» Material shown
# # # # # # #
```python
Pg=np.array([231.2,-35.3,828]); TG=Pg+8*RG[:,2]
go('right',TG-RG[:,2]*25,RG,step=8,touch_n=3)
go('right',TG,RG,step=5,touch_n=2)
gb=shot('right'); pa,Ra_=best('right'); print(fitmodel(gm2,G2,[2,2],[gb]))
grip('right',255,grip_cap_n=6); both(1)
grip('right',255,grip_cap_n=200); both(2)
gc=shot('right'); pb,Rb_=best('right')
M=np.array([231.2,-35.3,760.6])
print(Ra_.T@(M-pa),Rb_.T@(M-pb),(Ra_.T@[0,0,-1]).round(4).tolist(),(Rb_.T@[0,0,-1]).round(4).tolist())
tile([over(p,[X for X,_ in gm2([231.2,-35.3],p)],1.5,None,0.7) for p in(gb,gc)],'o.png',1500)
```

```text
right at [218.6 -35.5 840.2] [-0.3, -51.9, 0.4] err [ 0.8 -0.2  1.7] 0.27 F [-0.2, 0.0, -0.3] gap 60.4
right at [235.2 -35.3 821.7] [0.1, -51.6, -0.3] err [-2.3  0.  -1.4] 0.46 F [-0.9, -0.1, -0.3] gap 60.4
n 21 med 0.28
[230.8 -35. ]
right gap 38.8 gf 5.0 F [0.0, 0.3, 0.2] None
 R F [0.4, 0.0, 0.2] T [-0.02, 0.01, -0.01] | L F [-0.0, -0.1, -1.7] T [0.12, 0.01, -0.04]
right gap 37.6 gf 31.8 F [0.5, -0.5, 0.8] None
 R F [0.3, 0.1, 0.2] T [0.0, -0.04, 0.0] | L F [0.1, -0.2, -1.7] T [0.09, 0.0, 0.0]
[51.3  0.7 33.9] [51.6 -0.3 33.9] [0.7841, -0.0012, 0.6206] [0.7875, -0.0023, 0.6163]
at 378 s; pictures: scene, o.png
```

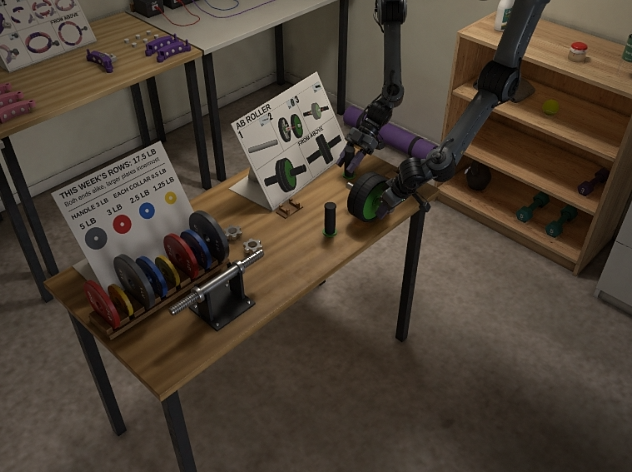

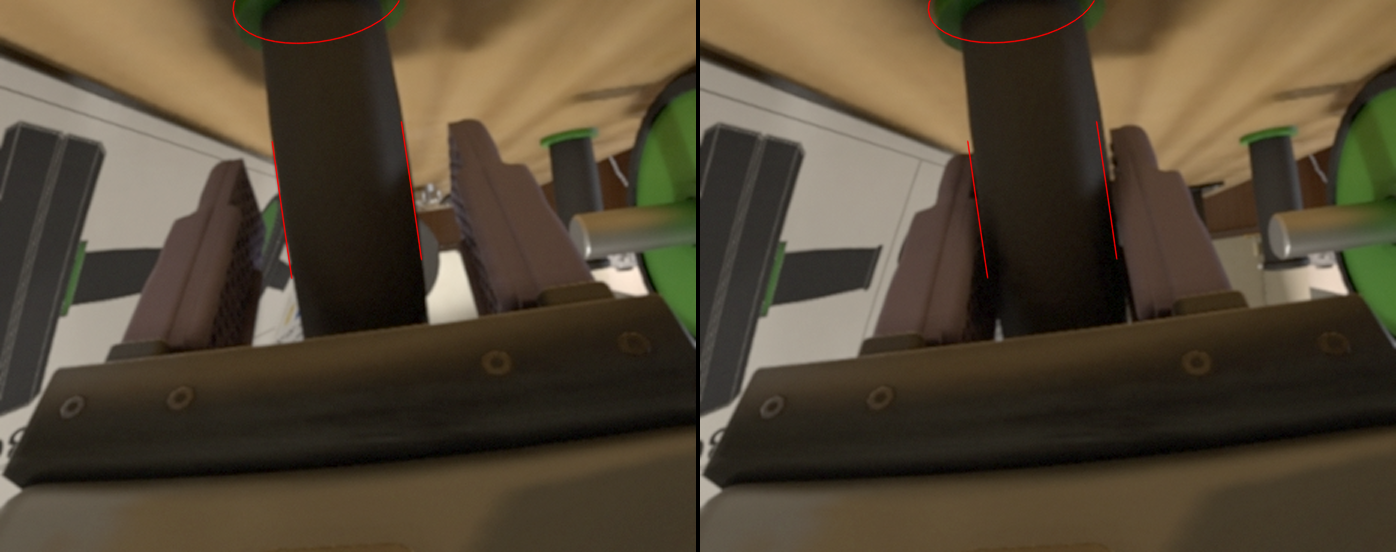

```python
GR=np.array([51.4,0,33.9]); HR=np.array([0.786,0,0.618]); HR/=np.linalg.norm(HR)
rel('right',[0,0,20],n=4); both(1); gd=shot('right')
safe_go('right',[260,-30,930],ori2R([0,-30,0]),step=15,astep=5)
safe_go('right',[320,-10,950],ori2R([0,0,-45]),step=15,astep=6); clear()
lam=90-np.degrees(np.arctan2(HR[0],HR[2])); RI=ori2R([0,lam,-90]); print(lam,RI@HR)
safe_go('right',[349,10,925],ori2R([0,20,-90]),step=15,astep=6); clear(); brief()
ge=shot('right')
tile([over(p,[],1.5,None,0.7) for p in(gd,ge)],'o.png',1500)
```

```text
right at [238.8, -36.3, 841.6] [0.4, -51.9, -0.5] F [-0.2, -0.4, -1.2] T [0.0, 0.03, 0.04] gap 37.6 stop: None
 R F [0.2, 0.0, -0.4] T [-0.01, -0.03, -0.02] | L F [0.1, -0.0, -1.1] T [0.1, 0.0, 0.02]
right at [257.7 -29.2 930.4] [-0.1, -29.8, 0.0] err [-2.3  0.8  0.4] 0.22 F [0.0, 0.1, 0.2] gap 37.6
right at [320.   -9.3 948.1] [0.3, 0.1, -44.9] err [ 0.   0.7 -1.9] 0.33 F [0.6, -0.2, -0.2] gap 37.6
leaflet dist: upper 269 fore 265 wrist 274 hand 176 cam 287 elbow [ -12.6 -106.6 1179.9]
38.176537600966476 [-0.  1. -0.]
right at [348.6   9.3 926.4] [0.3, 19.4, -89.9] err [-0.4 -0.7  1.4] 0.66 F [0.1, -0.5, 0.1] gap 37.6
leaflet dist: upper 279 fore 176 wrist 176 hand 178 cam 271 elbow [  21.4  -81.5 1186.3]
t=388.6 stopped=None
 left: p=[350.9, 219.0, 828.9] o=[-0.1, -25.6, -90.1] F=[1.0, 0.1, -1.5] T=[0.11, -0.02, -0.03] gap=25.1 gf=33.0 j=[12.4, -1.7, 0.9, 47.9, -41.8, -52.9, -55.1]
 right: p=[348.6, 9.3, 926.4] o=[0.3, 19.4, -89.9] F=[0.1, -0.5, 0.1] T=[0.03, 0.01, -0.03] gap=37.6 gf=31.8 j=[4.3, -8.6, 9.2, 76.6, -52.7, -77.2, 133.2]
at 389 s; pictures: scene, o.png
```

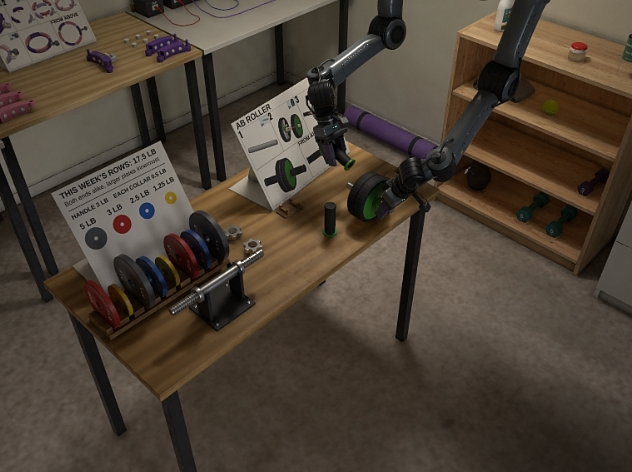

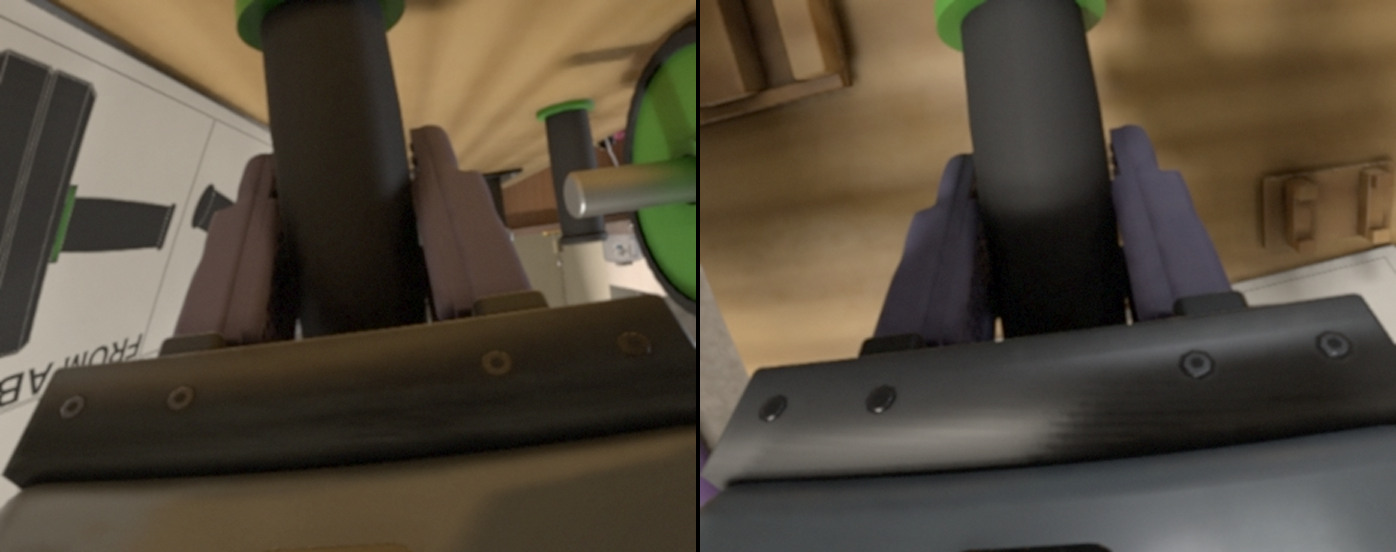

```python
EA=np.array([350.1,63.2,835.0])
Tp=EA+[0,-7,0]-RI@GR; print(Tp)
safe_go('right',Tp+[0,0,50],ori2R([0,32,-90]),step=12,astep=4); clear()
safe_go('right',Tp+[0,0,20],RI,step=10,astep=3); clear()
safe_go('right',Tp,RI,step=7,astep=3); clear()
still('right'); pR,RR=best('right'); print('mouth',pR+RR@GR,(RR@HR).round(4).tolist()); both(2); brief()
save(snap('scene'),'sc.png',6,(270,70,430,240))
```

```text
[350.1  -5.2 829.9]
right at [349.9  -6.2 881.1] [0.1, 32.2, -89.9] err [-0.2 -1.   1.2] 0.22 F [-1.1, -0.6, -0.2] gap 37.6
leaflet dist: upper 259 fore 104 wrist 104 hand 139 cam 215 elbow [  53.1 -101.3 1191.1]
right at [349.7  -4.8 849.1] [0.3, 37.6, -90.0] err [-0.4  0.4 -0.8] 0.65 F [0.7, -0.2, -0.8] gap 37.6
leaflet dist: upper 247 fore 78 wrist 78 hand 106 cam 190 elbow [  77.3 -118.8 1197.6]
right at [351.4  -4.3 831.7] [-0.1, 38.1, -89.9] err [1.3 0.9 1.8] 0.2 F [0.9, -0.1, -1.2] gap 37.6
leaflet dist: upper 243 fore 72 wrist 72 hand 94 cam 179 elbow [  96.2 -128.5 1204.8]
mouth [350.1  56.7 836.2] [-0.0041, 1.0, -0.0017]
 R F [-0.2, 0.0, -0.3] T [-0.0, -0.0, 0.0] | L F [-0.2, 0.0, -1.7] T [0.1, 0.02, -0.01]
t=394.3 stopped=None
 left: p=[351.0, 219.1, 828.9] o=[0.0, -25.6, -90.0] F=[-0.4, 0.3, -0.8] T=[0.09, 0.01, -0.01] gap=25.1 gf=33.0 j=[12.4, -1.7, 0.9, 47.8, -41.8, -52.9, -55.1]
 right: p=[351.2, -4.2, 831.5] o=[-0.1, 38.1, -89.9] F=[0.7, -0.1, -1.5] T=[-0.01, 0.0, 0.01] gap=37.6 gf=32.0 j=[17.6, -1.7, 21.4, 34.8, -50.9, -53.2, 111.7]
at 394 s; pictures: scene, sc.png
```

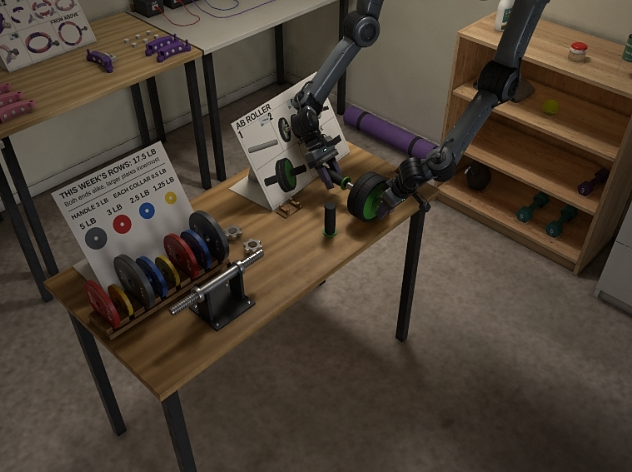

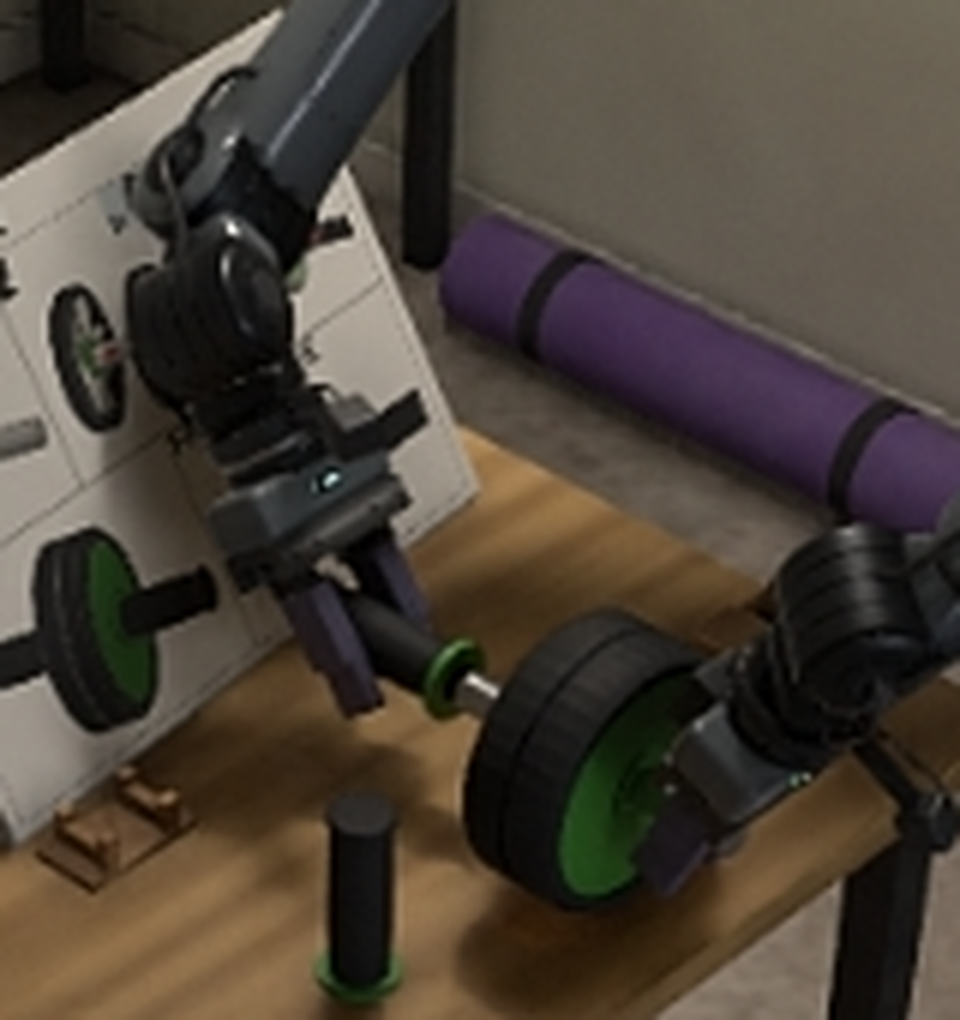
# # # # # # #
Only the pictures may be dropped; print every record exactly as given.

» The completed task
```python
Pg=np.array([231.2,-35.3,828]); TG=Pg+8*RG[:,2]
go('right',TG-RG[:,2]*25,RG,step=8,touch_n=3)
go('right',TG,RG,step=5,touch_n=2)
gb=shot('right'); pa,Ra_=best('right'); print(fitmodel(gm2,G2,[2,2],[gb]))
grip('right',255,grip_cap_n=6); both(1)
grip('right',255,grip_cap_n=200); both(2)
gc=shot('right'); pb,Rb_=best('right')
M=np.array([231.2,-35.3,760.6])
print(Ra_.T@(M-pa),Rb_.T@(M-pb),(Ra_.T@[0,0,-1]).round(4).tolist(),(Rb_.T@[0,0,-1]).round(4).tolist())
tile([over(p,[X for X,_ in gm2([231.2,-35.3],p)],1.5,None,0.7) for p in(gb,gc)],'o.png',1500)
```

```text
right at [218.6 -35.5 840.2] [-0.3, -51.9, 0.4] err [ 0.8 -0.2  1.7] 0.27 F [-0.2, 0.0, -0.3] gap 60.4
right at [235.2 -35.3 821.7] [0.1, -51.6, -0.3] err [-2.3  0.  -1.4] 0.46 F [-0.9, -0.1, -0.3] gap 60.4
n 21 med 0.28
[230.8 -35. ]
right gap 38.8 gf 5.0 F [0.0, 0.3, 0.2] None
 R F [0.4, 0.0, 0.2] T [-0.02, 0.01, -0.01] | L F [-0.0, -0.1, -1.7] T [0.12, 0.01, -0.04]
right gap 37.6 gf 31.8 F [0.5, -0.5, 0.8] None
 R F [0.3, 0.1, 0.2] T [0.0, -0.04, 0.0] | L F [0.1, -0.2, -1.7] T [0.09, 0.0, 0.0]
[51.3  0.7 33.9] [51.6 -0.3 33.9] [0.7841, -0.0012, 0.6206] [0.7875, -0.0023, 0.6163]
at 378 s; pictures: scene, o.png
```



```python
GR=np.array([51.4,0,33.9]); HR=np.array([0.786,0,0.618]); HR/=np.linalg.norm(HR)
rel('right',[0,0,20],n=4); both(1); gd=shot('right')
safe_go('right',[260,-30,930],ori2R([0,-30,0]),step=15,astep=5)
safe_go('right',[320,-10,950],ori2R([0,0,-45]),step=15,astep=6); clear()
lam=90-np.degrees(np.arctan2(HR[0],HR[2])); RI=ori2R([0,lam,-90]); print(lam,RI@HR)
safe_go('right',[349,10,925],ori2R([0,20,-90]),step=15,astep=6); clear(); brief()
ge=shot('right')
tile([over(p,[],1.5,None,0.7) for p in(gd,ge)],'o.png',1500)
```

```text
right at [238.8, -36.3, 841.6] [0.4, -51.9, -0.5] F [-0.2, -0.4, -1.2] T [0.0, 0.03, 0.04] gap 37.6 stop: None
 R F [0.2, 0.0, -0.4] T [-0.01, -0.03, -0.02] | L F [0.1, -0.0, -1.1] T [0.1, 0.0, 0.02]
right at [257.7 -29.2 930.4] [-0.1, -29.8, 0.0] err [-2.3  0.8  0.4] 0.22 F [0.0, 0.1, 0.2] gap 37.6
right at [320.   -9.3 948.1] [0.3, 0.1, -44.9] err [ 0.   0.7 -1.9] 0.33 F [0.6, -0.2, -0.2] gap 37.6
leaflet dist: upper 269 fore 265 wrist 274 hand 176 cam 287 elbow [ -12.6 -106.6 1179.9]
38.176537600966476 [-0.  1. -0.]
right at [348.6   9.3 926.4] [0.3, 19.4, -89.9] err [-0.4 -0.7  1.4] 0.66 F [0.1, -0.5, 0.1] gap 37.6
leaflet dist: upper 279 fore 176 wrist 176 hand 178 cam 271 elbow [  21.4  -81.5 1186.3]
t=388.6 stopped=None
 left: p=[350.9, 219.0, 828.9] o=[-0.1, -25.6, -90.1] F=[1.0, 0.1, -1.5] T=[0.11, -0.02, -0.03] gap=25.1 gf=33.0 j=[12.4, -1.7, 0.9, 47.9, -41.8, -52.9, -55.1]
 right: p=[348.6, 9.3, 926.4] o=[0.3, 19.4, -89.9] F=[0.1, -0.5, 0.1] T=[0.03, 0.01, -0.03] gap=37.6 gf=31.8 j=[4.3, -8.6, 9.2, 76.6, -52.7, -77.2, 133.2]
at 389 s; pictures: scene, o.png
```



```python
EA=np.array([350.1,63.2,835.0])
Tp=EA+[0,-7,0]-RI@GR; print(Tp)
safe_go('right',Tp+[0,0,50],ori2R([0,32,-90]),step=12,astep=4); clear()
safe_go('right',Tp+[0,0,20],RI,step=10,astep=3); clear()
safe_go('right',Tp,RI,step=7,astep=3); clear()
still('right'); pR,RR=best('right'); print('mouth',pR+RR@GR,(RR@HR).round(4).tolist()); both(2); brief()
save(snap('scene'),'sc.png',6,(270,70,430,240))
```

```text
[350.1  -5.2 829.9]
right at [349.9  -6.2 881.1] [0.1, 32.2, -89.9] err [-0.2 -1.   1.2] 0.22 F [-1.1, -0.6, -0.2] gap 37.6
leaflet dist: upper 259 fore 104 wrist 104 hand 139 cam 215 elbow [  53.1 -101.3 1191.1]
right at [349.7  -4.8 849.1] [0.3, 37.6, -90.0] err [-0.4  0.4 -0.8] 0.65 F [0.7, -0.2, -0.8] gap 37.6
leaflet dist: upper 247 fore 78 wrist 78 hand 106 cam 190 elbow [  77.3 -118.8 1197.6]
right at [351.4  -4.3 831.7] [-0.1, 38.1, -89.9] err [1.3 0.9 1.8] 0.2 F [0.9, -0.1, -1.2] gap 37.6
leaflet dist: upper 243 fore 72 wrist 72 hand 94 cam 179 elbow [  96.2 -128.5 1204.8]
mouth [350.1  56.7 836.2] [-0.0041, 1.0, -0.0017]
 R F [-0.2, 0.0, -0.3] T [-0.0, -0.0, 0.0] | L F [-0.2, 0.0, -1.7] T [0.1, 0.02, -0.01]
t=394.3 stopped=None
 left: p=[351.0, 219.1, 828.9] o=[0.0, -25.6, -90.0] F=[-0.4, 0.3, -0.8] T=[0.09, 0.01, -0.01] gap=25.1 gf=33.0 j=[12.4, -1.7, 0.9, 47.8, -41.8, -52.9, -55.1]
 right: p=[351.2, -4.2, 831.5] o=[-0.1, 38.1, -89.9] F=[0.7, -0.1, -1.5] T=[-0.01, 0.0, 0.01] gap=37.6 gf=32.0 j=[17.6, -1.7, 21.4, 34.8, -50.9, -53.2, 111.7]
at 394 s; pictures: scene, sc.png
```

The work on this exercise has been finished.